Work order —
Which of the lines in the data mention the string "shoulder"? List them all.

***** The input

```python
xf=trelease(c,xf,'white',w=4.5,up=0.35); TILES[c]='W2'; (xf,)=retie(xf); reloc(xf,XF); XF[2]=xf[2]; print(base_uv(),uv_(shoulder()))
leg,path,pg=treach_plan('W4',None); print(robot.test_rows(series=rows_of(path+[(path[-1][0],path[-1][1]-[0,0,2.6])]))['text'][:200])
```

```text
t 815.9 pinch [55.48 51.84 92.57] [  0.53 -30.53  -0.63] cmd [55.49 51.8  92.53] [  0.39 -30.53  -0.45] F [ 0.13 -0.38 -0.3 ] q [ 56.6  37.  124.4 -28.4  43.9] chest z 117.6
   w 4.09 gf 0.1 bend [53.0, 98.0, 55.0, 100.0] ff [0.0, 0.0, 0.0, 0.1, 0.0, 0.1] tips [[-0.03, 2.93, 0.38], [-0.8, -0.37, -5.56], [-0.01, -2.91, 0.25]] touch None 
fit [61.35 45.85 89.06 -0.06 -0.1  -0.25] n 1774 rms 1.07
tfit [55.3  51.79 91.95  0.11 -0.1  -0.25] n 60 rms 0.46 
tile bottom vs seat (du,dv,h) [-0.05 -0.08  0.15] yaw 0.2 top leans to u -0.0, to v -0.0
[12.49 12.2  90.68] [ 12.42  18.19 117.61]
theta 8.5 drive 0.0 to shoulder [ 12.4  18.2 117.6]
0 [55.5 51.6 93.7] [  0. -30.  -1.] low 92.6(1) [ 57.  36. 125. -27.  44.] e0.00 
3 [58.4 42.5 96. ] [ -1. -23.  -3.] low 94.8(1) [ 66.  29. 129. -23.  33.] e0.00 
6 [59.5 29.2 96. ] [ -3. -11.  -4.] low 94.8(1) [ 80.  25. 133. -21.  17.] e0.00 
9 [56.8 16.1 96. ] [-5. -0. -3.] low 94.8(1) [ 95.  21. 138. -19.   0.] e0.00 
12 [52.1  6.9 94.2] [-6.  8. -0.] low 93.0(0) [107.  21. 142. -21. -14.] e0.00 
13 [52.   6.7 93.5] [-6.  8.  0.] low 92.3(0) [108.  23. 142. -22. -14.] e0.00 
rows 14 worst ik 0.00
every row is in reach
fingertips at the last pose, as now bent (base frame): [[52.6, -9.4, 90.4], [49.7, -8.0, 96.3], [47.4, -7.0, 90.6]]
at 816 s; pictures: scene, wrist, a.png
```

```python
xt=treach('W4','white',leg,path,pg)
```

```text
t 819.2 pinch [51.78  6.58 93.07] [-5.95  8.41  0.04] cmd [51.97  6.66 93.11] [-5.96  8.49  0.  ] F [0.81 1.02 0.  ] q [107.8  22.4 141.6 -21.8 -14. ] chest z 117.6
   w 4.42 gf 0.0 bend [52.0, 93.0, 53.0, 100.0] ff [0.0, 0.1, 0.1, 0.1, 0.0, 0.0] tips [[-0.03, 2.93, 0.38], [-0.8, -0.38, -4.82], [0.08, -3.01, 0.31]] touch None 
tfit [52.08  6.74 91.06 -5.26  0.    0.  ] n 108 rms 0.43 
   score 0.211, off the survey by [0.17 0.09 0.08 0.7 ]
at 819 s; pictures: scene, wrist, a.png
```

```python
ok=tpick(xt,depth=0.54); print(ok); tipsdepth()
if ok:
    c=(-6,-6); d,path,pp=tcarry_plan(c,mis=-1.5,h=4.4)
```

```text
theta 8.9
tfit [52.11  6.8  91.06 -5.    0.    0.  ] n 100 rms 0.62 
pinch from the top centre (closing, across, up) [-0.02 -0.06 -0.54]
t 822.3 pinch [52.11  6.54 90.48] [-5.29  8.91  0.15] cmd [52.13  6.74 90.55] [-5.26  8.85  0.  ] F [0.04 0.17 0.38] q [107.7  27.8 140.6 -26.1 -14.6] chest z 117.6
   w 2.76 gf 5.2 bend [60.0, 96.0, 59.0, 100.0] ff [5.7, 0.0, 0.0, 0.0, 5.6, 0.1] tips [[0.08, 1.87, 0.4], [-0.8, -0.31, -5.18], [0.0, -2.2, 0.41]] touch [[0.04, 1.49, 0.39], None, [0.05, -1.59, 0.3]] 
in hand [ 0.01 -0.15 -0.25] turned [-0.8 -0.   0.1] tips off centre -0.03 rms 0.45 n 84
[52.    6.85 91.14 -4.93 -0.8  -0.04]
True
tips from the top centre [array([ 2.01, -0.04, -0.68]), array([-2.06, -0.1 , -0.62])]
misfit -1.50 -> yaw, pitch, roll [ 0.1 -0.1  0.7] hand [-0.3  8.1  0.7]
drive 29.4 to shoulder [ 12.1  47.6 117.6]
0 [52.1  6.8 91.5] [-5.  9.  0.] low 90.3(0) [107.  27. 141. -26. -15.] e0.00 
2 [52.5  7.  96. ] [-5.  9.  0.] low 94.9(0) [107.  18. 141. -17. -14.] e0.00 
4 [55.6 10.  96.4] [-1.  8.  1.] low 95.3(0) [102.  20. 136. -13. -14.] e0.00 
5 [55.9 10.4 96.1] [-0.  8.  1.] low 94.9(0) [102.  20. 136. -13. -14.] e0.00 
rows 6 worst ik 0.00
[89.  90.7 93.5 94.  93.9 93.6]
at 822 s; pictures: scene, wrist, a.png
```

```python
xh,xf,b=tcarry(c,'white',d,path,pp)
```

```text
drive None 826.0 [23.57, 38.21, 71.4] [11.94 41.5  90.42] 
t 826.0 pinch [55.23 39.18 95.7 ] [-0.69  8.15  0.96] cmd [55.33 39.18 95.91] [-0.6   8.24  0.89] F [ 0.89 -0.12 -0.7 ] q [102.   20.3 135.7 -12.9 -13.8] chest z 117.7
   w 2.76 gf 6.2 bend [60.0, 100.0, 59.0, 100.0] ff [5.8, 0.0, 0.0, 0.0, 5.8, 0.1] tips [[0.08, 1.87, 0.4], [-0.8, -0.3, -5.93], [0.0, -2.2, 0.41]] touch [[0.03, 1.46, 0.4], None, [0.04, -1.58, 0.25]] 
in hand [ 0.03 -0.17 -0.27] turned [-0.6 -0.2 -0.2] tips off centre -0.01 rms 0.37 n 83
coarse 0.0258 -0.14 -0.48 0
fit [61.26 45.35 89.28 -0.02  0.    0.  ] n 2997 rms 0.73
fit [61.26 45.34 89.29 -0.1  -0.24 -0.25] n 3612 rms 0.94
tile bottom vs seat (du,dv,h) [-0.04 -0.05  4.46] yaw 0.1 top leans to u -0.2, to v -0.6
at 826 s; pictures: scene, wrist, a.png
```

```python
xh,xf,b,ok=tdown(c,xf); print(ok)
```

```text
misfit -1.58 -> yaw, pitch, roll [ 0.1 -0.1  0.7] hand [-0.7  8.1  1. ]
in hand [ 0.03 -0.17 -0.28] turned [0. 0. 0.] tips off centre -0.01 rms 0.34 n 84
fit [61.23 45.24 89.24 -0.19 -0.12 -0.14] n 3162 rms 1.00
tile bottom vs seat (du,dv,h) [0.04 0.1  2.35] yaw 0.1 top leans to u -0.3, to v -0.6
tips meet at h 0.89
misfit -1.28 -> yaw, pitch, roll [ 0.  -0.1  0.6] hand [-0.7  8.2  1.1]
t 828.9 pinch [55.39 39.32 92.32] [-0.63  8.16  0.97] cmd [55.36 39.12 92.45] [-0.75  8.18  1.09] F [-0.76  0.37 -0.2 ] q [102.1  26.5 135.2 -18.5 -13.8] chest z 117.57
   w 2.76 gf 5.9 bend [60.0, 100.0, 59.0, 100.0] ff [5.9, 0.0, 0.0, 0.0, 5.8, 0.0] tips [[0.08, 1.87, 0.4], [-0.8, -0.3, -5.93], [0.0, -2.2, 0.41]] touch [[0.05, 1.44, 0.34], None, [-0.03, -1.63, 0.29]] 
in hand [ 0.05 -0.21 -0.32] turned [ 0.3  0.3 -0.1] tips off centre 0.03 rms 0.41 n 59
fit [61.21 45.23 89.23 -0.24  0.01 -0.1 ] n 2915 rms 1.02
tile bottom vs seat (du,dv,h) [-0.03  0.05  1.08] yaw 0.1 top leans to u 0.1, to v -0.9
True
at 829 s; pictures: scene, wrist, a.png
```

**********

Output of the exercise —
xf=trelease(c,xf,'white',w=4.5,up=0.35); TILES[c]='W2'; (xf,)=retie(xf); reloc(xf,XF); XF[2]=xf[2]; print(base_uv(),uv_(shoulder()))
theta 8.5 drive 0.0 to shoulder [ 12.4  18.2 117.6]
drive 29.4 to shoulder [ 12.1  47.6 117.6]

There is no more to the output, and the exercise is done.